McEwan arrancó un trozo de lápiz con la uña. Parecía angustiado.

– Está en el vestíbulo.

Lo dijo como si fuera una pregunta.

Maureen cogió el busca y rozó a McEwan al pasar junto a él para marcharse.

A Siobhain ya no le brillaban los ojos y estaba temblando. Caminaba despacio, arrastrando los pies y dando pasitos de geisha. Maureen sólo pudo llevarla hasta la carretera, principal y paró un taxi. Acompañó a Siobhain hasta la puerta y la abrió, pero Siobhain se quedó quieta con la cabeza gacha mirando el suelo. Maureen le preguntó si quería coger el taxi para ir a casa, pero ella no le contestó. El taxista se inclinó y bajó la ventanilla.

– Vamos -dijo impaciente-. Me ha parado usted.
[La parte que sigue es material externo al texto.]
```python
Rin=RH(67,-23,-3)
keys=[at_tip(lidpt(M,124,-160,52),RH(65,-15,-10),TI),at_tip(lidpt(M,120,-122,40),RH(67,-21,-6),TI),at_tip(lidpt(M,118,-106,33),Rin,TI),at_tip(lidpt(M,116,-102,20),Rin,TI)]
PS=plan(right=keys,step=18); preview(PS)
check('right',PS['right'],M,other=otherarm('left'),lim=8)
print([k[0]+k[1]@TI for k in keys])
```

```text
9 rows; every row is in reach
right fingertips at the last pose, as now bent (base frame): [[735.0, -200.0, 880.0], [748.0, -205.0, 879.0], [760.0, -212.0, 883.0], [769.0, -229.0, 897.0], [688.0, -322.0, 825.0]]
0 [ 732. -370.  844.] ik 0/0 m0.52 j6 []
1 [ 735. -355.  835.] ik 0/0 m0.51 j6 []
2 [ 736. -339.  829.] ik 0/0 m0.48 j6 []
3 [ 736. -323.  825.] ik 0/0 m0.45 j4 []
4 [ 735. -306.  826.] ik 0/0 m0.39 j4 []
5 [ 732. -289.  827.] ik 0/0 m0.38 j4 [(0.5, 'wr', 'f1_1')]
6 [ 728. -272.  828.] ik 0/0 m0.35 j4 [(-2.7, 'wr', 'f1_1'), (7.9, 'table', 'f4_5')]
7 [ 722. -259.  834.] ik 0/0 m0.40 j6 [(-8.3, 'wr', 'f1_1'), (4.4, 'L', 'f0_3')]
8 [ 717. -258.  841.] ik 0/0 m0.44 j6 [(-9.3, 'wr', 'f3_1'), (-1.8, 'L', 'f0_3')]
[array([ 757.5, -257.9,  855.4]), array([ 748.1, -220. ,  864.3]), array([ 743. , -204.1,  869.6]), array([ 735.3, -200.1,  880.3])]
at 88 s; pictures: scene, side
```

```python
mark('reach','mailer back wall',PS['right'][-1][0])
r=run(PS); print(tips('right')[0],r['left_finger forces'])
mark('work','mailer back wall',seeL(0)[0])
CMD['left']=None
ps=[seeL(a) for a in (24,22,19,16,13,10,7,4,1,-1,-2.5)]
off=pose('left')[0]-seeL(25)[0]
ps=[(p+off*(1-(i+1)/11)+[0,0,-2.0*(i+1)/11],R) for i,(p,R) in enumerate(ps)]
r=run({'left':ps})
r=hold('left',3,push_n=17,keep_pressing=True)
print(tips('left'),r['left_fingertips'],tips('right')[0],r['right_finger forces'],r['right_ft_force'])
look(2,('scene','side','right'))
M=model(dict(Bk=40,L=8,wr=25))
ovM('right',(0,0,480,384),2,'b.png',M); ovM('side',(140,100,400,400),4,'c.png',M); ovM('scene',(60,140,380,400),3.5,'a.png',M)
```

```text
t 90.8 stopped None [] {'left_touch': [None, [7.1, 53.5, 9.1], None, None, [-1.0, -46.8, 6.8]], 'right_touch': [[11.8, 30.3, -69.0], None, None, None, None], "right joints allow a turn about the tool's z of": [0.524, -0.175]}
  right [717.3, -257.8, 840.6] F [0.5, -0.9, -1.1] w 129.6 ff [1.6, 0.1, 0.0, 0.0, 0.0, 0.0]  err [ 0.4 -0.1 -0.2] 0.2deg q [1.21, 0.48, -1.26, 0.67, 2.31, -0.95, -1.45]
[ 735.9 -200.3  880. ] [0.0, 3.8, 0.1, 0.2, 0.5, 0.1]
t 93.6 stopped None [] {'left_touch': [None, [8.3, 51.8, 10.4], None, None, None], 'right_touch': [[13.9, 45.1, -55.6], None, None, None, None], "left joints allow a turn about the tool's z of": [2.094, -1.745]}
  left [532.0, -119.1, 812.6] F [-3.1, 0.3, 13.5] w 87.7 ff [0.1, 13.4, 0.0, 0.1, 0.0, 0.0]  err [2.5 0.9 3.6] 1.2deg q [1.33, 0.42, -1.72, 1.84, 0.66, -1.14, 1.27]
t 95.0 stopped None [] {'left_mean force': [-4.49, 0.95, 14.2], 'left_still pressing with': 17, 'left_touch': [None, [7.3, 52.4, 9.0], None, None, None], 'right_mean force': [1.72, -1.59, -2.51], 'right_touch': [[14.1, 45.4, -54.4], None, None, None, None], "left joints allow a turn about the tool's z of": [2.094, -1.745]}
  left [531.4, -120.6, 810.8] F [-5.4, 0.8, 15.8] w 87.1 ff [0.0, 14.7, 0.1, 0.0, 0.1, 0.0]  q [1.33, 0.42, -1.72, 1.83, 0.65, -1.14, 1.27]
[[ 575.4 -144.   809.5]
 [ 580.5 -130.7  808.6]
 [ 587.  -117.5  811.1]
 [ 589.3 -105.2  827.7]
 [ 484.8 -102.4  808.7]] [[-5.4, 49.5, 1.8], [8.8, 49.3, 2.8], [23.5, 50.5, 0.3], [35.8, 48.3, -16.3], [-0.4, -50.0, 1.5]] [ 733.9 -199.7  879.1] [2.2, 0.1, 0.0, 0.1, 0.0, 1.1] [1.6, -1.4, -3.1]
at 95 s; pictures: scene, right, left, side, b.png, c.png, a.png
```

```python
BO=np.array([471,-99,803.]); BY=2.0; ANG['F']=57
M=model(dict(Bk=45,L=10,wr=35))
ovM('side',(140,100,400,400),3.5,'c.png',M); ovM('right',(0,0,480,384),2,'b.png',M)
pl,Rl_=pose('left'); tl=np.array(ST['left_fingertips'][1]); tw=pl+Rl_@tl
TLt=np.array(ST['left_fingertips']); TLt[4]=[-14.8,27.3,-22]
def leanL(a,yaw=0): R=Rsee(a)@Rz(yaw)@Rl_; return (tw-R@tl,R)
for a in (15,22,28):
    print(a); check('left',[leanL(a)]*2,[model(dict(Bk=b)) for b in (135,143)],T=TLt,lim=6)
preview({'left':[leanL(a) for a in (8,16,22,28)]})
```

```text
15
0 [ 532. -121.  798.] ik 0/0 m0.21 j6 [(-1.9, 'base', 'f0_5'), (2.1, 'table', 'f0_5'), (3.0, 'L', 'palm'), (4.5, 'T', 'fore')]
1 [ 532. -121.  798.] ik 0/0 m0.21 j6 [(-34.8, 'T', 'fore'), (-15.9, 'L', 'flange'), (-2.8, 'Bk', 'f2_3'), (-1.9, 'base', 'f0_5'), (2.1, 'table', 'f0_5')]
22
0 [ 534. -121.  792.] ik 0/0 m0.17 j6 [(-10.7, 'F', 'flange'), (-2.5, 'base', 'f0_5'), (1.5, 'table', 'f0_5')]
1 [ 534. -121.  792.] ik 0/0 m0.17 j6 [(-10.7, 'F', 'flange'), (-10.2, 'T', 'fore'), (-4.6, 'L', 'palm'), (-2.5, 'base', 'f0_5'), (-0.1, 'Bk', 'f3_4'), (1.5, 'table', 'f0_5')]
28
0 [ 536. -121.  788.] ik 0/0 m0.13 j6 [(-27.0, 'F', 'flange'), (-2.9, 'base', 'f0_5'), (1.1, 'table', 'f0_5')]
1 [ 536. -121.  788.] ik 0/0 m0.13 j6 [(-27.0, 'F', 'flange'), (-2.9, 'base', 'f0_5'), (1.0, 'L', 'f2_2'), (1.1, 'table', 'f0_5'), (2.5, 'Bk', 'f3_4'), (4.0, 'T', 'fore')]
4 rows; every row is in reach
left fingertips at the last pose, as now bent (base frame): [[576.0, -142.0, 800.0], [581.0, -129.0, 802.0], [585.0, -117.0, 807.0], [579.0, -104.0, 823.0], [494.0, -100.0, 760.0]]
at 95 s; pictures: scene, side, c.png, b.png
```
Maureen hizo que Siobhain avanzara dos pasos y que cogiera la cinta de piel que había dentro del taxi. Le dobló la pierna derecha y, cogiéndola por el tobillo, se la introdujo en el coche. Le dobló la pierna izquierda y empujó el trasero de Siobhain con el hombro mientras le ponía el pie izquierdo junto al otro. Siobhain estaba helada y se quedó agazapada junto a la puerta del taxi. Maureen empujó con suavidad la cadera de Siobhain para que se desplazara en el asiento y volvió a salir. El bolso de charol rojo estaba en la calzada. Maureen hurgó entre el fajo de billetes de veinte libras y encontró un sobre con la dirección de Siobhain.

– Al número 53 de Apsley Street, por favor.

Pero el taxista se negó a llevar a Siobhain sola.

– De ningún modo -dijo-. Está colocada.

Maureen entró en el coche y se sentó junto a Siobhain.

Un Ford azul siguió al taxi a una distancia poco discreta.

La dirección del sobre correspondía a la primera planta de un bloque de pisos de Dennistoun, a tan sólo dos manzanas del Centro de Día. El vestíbulo era triste y oscuro, y estaba cubierto de periódicos gratuitos y propaganda de restaurantes de comida para llevar. Un olor acre a meado y a gato entraba por la puerta trasera. Subieron despacio las escaleras hasta el primer piso. Maureen encontró la llave en el bolsillo de Siobhain. Era de una cerradura de seguridad y estaba sujeta, solitaria, a un llavero astillado de Shakin' Stevens.

Cuando Maureen abrió la puerta, le llegó una ráfaga de olor a brezo. En la mesa del recibidor había un jarrón grande con flores de esta planta. El perfume dulce flotaba en la casa y remitía a un paisaje extenso y brutal situado a cientos de quilómetros de aquel piso pequeño de techos bajos y decoración barata. Los muebles eran de segunda mano pero estaban en buen estado; las paredes de todas las habitaciones eran de un color blanquecino. El único objeto personal que había en el salón estaba encima del televisor: un pequeño marco con una acuarela de un arco iris lila y amarillo. Metida en una de las esquinas del marco, tapando la pintura, había una fotografía de un niño pequeño. Llevaba unas botas de agua rojas, unos pantalones por la rodilla grises y un jersey azul cielo. Estaba de pie en la ladera verde de una montaña en un día de viento, mirando a la cámara con timidez y esbozando una sonrisa triste.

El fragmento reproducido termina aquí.